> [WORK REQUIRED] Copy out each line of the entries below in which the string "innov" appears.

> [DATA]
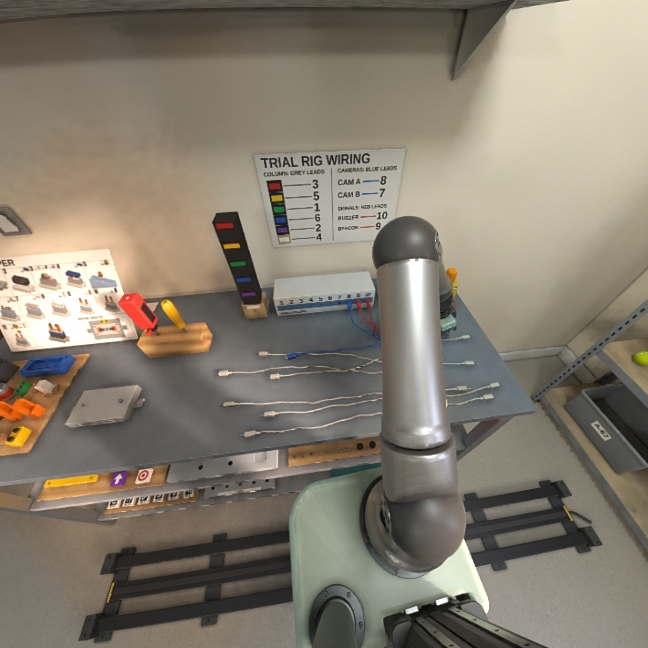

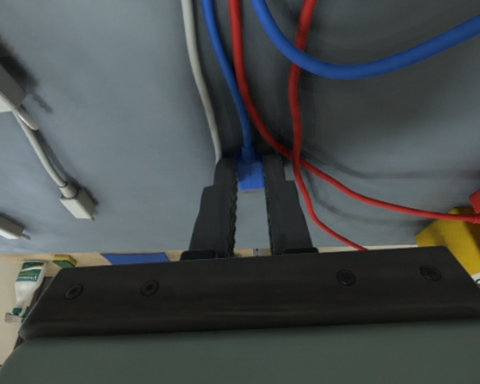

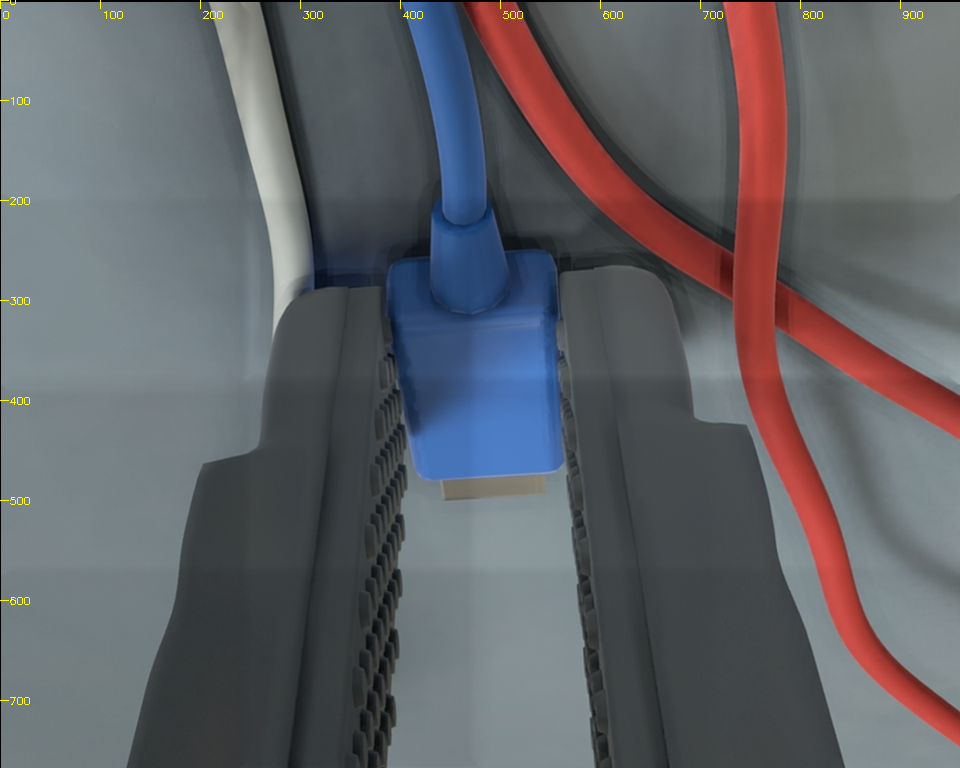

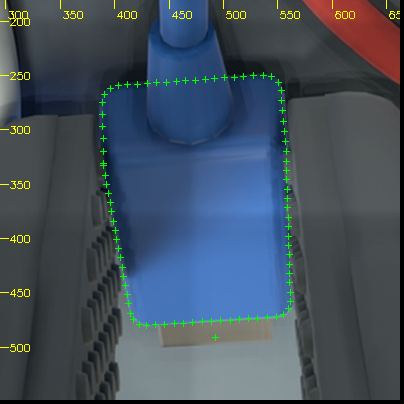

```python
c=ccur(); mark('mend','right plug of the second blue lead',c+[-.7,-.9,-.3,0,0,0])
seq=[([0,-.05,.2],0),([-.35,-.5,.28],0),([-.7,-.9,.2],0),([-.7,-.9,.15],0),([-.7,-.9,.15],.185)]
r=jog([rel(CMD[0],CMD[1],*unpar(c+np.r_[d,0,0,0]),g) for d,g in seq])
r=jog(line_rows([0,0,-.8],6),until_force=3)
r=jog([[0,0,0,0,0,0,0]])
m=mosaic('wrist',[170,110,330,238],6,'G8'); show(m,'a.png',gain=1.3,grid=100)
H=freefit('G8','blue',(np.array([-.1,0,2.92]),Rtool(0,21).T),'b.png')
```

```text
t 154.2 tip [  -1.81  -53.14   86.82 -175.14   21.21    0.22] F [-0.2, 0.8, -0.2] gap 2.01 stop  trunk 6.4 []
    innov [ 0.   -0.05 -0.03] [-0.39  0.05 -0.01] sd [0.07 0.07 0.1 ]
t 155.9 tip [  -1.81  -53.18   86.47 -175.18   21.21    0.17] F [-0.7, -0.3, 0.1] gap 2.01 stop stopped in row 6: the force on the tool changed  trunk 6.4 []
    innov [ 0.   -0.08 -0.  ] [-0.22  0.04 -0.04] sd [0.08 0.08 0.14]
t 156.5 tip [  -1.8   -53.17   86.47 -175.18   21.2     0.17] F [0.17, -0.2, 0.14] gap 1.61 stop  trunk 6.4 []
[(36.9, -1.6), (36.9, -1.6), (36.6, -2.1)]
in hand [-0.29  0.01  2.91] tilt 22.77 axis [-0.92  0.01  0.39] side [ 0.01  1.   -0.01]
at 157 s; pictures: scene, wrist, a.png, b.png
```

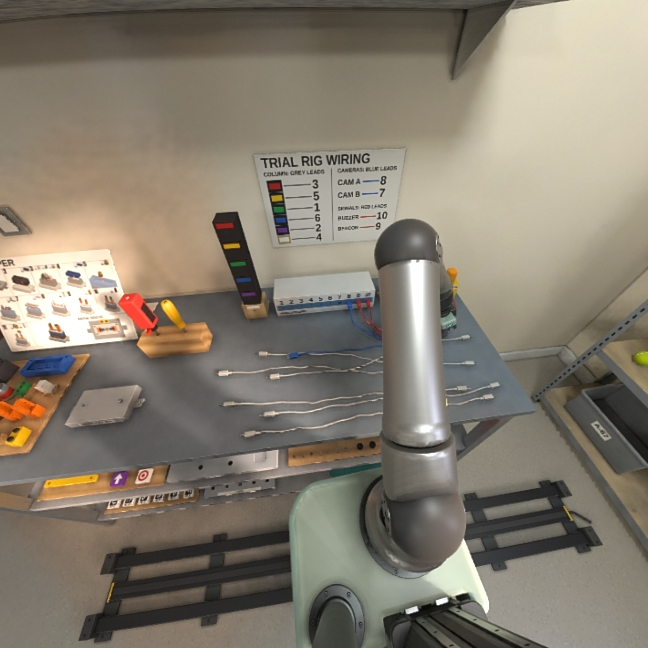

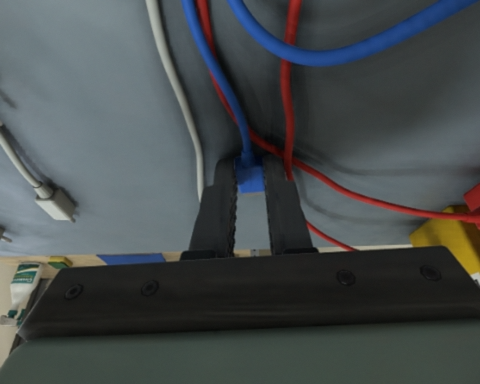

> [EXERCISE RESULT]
    innov [ 0.   -0.05 -0.03] [-0.39  0.05 -0.01] sd [0.07 0.07 0.1 ]
    innov [ 0.   -0.08 -0.  ] [-0.22  0.04 -0.04] sd [0.08 0.08 0.14]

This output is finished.